Pour les équipes de développement, l’agile est une façon radicalement nouvelle de travailler. Pour certains, cela signifie désapprendre des années d’habitudes, ce qui n’est pas une mince affaire. Pour accompagner un tel bouleversement culturel, il faut mettre un accent très fort sur la conduite du changement, bien au-delà de quelques sessions de formation. Cela passe d’abord par une explication claire du sens et de la raison d’être de la transformation. De plus, les collaborateurs doivent être associés au changement, le co-construire et en devenir partie-prenante, de manière à se l’approprier. Enfin, il faut une présence quotidienne, un coaching de proximité qui facilite la transition, notamment pour les managers.

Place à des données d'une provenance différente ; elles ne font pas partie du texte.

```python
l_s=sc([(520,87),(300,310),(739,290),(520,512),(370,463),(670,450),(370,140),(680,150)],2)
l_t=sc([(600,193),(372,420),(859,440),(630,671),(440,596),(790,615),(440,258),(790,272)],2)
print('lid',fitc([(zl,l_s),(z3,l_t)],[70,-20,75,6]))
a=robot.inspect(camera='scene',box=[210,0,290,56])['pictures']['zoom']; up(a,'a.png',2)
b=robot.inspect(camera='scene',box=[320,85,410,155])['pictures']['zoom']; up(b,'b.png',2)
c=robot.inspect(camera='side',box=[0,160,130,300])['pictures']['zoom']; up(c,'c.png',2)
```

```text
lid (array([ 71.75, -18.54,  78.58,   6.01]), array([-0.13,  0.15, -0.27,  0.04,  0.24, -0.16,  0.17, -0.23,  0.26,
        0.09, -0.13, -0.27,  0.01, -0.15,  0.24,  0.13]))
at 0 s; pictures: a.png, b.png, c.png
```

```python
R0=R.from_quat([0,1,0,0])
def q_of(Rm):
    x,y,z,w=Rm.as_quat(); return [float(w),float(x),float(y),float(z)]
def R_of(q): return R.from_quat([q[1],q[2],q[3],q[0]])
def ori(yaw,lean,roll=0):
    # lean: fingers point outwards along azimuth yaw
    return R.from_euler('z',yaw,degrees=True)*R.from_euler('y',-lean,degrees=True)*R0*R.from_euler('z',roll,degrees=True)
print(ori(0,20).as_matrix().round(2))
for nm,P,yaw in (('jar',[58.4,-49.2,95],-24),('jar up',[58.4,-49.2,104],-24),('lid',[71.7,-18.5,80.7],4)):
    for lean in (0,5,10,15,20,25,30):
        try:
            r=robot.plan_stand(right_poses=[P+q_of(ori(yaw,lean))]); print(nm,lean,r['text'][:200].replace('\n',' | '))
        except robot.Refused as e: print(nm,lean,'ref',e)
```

4. Repositionner les managers

Dans la structure hiérarchisée traditionnelle, les managers tirent souvent leur autorité et leur légitimité de l’expertise technique qui leur a permis de gravir les échelons. Fréquemment en déficit de « soft skills », ils ne tirent pas toujours le meilleur de leurs équipes, voire en précipitent la démotivation par des attitudes autoritaires et autocratiques. Dans l’organisation agile, leur rôle change drastiquement, car les collaborateurs bénéficient de plus d’autonomie, d’un espace d’initiative et d’organisation élargi. Le manager doit donc apprendre à déléguer, à accompagner des équipes pluridisciplinaires, à fixer un cap plutôt qu’à décider de tous les détails, à être un arbitre plutôt qu’un chef. Essentiels, l’accompagnement et le coaching doivent leur permettre de travailler en profondeur sur leurs techniques managériales, et faire en sorte qu’ils ne vivent pas cette évolution de façon positive, et non comme un désaveu et une remise en cause de leurs compétences.

5. Impliquer les RH

Pour les collaborateurs, l’agile est une révolution, mais aussi une source d’opportunités. Soudain, on sollicite de leur part de nouvelles compétences (soft skills, initiative, créativité…), ce qui suscite souvent beaucoup d’attentes chez ceux qui en font preuve. Pour amplifier et prolonger cette dynamique, il faut que les Ressources humaines entreprennent de développer, valoriser et intégrer ces compétences à leur pilotage des ressources et des carrières. Ceci est d’autant plus important que les jeunes générations sont demandeuses de fonctionnements de ce type, plus collectif, plus interactif, plus fun et plus porteur de sens. Dans une période où attirer et conserver les talents devient un enjeu crucial pour les DRH, l’agile apparaît aussi comme un excellent moyen de répondre aux aspirations des profils d’aujourd’hui.